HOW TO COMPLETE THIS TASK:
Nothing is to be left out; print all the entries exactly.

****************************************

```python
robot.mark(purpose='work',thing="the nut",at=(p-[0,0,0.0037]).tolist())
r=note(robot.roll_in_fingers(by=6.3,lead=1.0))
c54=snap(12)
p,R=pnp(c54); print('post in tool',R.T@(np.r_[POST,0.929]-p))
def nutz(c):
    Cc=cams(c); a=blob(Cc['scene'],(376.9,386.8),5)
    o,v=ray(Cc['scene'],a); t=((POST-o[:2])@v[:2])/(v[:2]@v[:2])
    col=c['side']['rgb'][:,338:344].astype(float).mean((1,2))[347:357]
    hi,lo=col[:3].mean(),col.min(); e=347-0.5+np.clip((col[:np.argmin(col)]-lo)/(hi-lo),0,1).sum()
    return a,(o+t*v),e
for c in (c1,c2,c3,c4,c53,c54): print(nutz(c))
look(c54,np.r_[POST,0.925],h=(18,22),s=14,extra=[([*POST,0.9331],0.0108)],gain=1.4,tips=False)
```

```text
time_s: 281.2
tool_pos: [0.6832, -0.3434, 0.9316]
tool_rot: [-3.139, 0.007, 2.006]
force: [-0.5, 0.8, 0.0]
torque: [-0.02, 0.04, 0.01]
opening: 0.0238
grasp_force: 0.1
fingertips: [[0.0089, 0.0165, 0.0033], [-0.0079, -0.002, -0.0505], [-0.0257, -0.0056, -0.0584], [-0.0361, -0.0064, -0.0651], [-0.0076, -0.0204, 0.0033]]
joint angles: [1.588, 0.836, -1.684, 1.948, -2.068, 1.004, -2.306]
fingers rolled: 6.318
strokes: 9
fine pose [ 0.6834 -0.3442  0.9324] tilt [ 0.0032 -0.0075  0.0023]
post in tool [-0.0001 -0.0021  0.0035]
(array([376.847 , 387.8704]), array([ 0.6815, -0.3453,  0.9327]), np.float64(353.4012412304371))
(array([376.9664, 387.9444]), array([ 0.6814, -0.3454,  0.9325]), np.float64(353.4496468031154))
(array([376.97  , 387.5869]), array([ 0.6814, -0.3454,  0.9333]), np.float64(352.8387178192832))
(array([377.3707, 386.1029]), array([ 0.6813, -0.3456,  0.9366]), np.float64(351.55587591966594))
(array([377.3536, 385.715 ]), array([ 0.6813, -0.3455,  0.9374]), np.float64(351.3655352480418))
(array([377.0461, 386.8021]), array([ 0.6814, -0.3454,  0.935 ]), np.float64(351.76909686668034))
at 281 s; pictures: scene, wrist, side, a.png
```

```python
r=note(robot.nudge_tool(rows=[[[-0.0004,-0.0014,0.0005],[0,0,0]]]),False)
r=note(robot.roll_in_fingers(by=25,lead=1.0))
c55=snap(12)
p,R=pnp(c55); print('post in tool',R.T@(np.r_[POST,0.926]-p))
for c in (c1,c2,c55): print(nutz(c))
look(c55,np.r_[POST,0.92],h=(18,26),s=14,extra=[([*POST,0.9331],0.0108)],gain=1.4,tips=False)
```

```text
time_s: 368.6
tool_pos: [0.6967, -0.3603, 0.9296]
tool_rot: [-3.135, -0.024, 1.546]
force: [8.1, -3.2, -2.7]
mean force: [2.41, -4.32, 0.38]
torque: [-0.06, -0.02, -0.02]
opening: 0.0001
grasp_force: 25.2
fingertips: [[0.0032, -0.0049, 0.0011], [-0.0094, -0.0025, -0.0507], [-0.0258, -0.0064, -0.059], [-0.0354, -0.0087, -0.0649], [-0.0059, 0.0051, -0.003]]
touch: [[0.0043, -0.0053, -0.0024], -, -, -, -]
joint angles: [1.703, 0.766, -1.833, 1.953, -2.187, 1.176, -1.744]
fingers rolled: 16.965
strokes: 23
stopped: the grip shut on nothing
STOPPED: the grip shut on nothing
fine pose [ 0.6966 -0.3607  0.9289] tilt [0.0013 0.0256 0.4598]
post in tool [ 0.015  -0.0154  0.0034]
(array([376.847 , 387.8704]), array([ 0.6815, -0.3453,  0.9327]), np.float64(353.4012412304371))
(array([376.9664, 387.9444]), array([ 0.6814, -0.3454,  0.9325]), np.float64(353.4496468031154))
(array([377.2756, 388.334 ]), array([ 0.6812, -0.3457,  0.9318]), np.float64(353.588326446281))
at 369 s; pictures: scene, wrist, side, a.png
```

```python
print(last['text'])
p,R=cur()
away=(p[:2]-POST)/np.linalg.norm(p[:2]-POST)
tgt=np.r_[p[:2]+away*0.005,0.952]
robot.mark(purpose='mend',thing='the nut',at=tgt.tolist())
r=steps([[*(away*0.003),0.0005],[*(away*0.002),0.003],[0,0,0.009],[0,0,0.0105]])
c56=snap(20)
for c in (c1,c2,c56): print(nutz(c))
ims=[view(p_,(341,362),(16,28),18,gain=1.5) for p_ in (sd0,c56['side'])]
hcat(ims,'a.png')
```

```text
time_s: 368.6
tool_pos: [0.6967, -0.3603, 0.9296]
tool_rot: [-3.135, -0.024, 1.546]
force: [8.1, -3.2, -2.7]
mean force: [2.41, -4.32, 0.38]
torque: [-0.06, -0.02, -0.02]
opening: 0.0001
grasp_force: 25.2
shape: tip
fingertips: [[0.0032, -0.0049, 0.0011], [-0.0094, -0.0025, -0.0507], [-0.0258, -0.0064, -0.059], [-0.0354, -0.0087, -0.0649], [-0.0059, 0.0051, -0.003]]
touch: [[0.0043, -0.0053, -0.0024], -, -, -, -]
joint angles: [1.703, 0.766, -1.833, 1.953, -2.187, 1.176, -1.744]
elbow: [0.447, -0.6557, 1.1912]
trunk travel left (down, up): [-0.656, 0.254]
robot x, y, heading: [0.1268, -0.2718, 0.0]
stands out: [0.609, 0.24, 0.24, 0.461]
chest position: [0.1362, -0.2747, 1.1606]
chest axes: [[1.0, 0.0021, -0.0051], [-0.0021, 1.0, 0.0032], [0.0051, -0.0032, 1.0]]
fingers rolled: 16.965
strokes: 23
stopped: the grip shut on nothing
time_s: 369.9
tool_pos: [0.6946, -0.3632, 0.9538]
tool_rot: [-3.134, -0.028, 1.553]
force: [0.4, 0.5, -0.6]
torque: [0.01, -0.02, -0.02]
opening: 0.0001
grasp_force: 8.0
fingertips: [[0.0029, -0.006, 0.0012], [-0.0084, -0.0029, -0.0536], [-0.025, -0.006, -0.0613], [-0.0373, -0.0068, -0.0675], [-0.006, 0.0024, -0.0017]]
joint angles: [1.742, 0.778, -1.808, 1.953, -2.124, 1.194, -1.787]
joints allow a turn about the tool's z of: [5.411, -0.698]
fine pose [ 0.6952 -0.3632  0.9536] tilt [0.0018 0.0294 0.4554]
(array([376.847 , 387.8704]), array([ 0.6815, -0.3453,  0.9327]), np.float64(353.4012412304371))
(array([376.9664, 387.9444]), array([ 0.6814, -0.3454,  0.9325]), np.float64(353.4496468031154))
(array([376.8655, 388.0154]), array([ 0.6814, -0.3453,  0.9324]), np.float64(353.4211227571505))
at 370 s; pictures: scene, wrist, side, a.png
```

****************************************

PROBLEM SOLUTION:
```python
robot.mark(purpose='work',thing="the nut",at=(p-[0,0,0.0037]).tolist())
r=note(robot.roll_in_fingers(by=6.3,lead=1.0))
c54=snap(12)
p,R=pnp(c54); print('post in tool',R.T@(np.r_[POST,0.929]-p))
def nutz(c):
    Cc=cams(c); a=blob(Cc['scene'],(376.9,386.8),5)
    o,v=ray(Cc['scene'],a); t=((POST-o[:2])@v[:2])/(v[:2]@v[:2])
    col=c['side']['rgb'][:,338:344].astype(float).mean((1,2))[347:357]
    hi,lo=col[:3].mean(),col.min(); e=347-0.5+np.clip((col[:np.argmin(col)]-lo)/(hi-lo),0,1).sum()
    return a,(o+t*v),e
for c in (c1,c2,c3,c4,c53,c54): print(nutz(c))
look(c54,np.r_[POST,0.925],h=(18,22),s=14,extra=[([*POST,0.9331],0.0108)],gain=1.4,tips=False)
```

```text
time_s: 281.2
tool_pos: [0.6832, -0.3434, 0.9316]
tool_rot: [-3.139, 0.007, 2.006]
force: [-0.5, 0.8, 0.0]
torque: [-0.02, 0.04, 0.01]
opening: 0.0238
grasp_force: 0.1
fingertips: [[0.0089, 0.0165, 0.0033], [-0.0079, -0.002, -0.0505], [-0.0257, -0.0056, -0.0584], [-0.0361, -0.0064, -0.0651], [-0.0076, -0.0204, 0.0033]]
joint angles: [1.588, 0.836, -1.684, 1.948, -2.068, 1.004, -2.306]
fingers rolled: 6.318
strokes: 9
fine pose [ 0.6834 -0.3442  0.9324] tilt [ 0.0032 -0.0075  0.0023]
post in tool [-0.0001 -0.0021  0.0035]
(array([376.847 , 387.8704]), array([ 0.6815, -0.3453,  0.9327]), np.float64(353.4012412304371))
(array([376.9664, 387.9444]), array([ 0.6814, -0.3454,  0.9325]), np.float64(353.4496468031154))
(array([376.97  , 387.5869]), array([ 0.6814, -0.3454,  0.9333]), np.float64(352.8387178192832))
(array([377.3707, 386.1029]), array([ 0.6813, -0.3456,  0.9366]), np.float64(351.55587591966594))
(array([377.3536, 385.715 ]), array([ 0.6813, -0.3455,  0.9374]), np.float64(351.3655352480418))
(array([377.0461, 386.8021]), array([ 0.6814, -0.3454,  0.935 ]), np.float64(351.76909686668034))
at 281 s; pictures: scene, wrist, side, a.png
```

```python
r=note(robot.nudge_tool(rows=[[[-0.0004,-0.0014,0.0005],[0,0,0]]]),False)
r=note(robot.roll_in_fingers(by=25,lead=1.0))
c55=snap(12)
p,R=pnp(c55); print('post in tool',R.T@(np.r_[POST,0.926]-p))
for c in (c1,c2,c55): print(nutz(c))
look(c55,np.r_[POST,0.92],h=(18,26),s=14,extra=[([*POST,0.9331],0.0108)],gain=1.4,tips=False)
```

```text
time_s: 368.6
tool_pos: [0.6967, -0.3603, 0.9296]
tool_rot: [-3.135, -0.024, 1.546]
force: [8.1, -3.2, -2.7]
mean force: [2.41, -4.32, 0.38]
torque: [-0.06, -0.02, -0.02]
opening: 0.0001
grasp_force: 25.2
fingertips: [[0.0032, -0.0049, 0.0011], [-0.0094, -0.0025, -0.0507], [-0.0258, -0.0064, -0.059], [-0.0354, -0.0087, -0.0649], [-0.0059, 0.0051, -0.003]]
touch: [[0.0043, -0.0053, -0.0024], -, -, -, -]
joint angles: [1.703, 0.766, -1.833, 1.953, -2.187, 1.176, -1.744]
fingers rolled: 16.965
strokes: 23
stopped: the grip shut on nothing
STOPPED: the grip shut on nothing
fine pose [ 0.6966 -0.3607  0.9289] tilt [0.0013 0.0256 0.4598]
post in tool [ 0.015  -0.0154  0.0034]
(array([376.847 , 387.8704]), array([ 0.6815, -0.3453,  0.9327]), np.float64(353.4012412304371))
(array([376.9664, 387.9444]), array([ 0.6814, -0.3454,  0.9325]), np.float64(353.4496468031154))
(array([377.2756, 388.334 ]), array([ 0.6812, -0.3457,  0.9318]), np.float64(353.588326446281))
at 369 s; pictures: scene, wrist, side, a.png
```

```python
print(last['text'])
p,R=cur()
away=(p[:2]-POST)/np.linalg.norm(p[:2]-POST)
tgt=np.r_[p[:2]+away*0.005,0.952]
robot.mark(purpose='mend',thing='the nut',at=tgt.tolist())
r=steps([[*(away*0.003),0.0005],[*(away*0.002),0.003],[0,0,0.009],[0,0,0.0105]])
c56=snap(20)
for c in (c1,c2,c56): print(nutz(c))
ims=[view(p_,(341,362),(16,28),18,gain=1.5) for p_ in (sd0,c56['side'])]
hcat(ims,'a.png')
```

```text
time_s: 368.6
tool_pos: [0.6967, -0.3603, 0.9296]
tool_rot: [-3.135, -0.024, 1.546]
force: [8.1, -3.2, -2.7]
mean force: [2.41, -4.32, 0.38]
torque: [-0.06, -0.02, -0.02]
opening: 0.0001
grasp_force: 25.2
shape: tip
fingertips: [[0.0032, -0.0049, 0.0011], [-0.0094, -0.0025, -0.0507], [-0.0258, -0.0064, -0.059], [-0.0354, -0.0087, -0.0649], [-0.0059, 0.0051, -0.003]]
touch: [[0.0043, -0.0053, -0.0024], -, -, -, -]
joint angles: [1.703, 0.766, -1.833, 1.953, -2.187, 1.176, -1.744]
elbow: [0.447, -0.6557, 1.1912]
trunk travel left (down, up): [-0.656, 0.254]
robot x, y, heading: [0.1268, -0.2718, 0.0]
stands out: [0.609, 0.24, 0.24, 0.461]
chest position: [0.1362, -0.2747, 1.1606]
chest axes: [[1.0, 0.0021, -0.0051], [-0.0021, 1.0, 0.0032], [0.0051, -0.0032, 1.0]]
fingers rolled: 16.965
strokes: 23
stopped: the grip shut on nothing
time_s: 369.9
tool_pos: [0.6946, -0.3632, 0.9538]
tool_rot: [-3.134, -0.028, 1.553]
force: [0.4, 0.5, -0.6]
torque: [0.01, -0.02, -0.02]
opening: 0.0001
grasp_force: 8.0
fingertips: [[0.0029, -0.006, 0.0012], [-0.0084, -0.0029, -0.0536], [-0.025, -0.006, -0.0613], [-0.0373, -0.0068, -0.0675], [-0.006, 0.0024, -0.0017]]
joint angles: [1.742, 0.778, -1.808, 1.953, -2.124, 1.194, -1.787]
joints allow a turn about the tool's z of: [5.411, -0.698]
fine pose [ 0.6952 -0.3632  0.9536] tilt [0.0018 0.0294 0.4554]
(array([376.847 , 387.8704]), array([ 0.6815, -0.3453,  0.9327]), np.float64(353.4012412304371))
(array([376.9664, 387.9444]), array([ 0.6814, -0.3454,  0.9325]), np.float64(353.4496468031154))
(array([376.8655, 388.0154]), array([ 0.6814, -0.3453,  0.9324]), np.float64(353.4211227571505))
at 370 s; pictures: scene, wrist, side, a.png
```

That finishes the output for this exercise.